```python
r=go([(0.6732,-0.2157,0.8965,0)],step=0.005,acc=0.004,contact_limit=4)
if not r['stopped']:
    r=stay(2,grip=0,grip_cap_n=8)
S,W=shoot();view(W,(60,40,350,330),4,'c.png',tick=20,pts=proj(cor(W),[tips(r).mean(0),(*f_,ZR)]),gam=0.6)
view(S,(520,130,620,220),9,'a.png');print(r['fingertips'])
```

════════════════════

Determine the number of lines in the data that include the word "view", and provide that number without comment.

2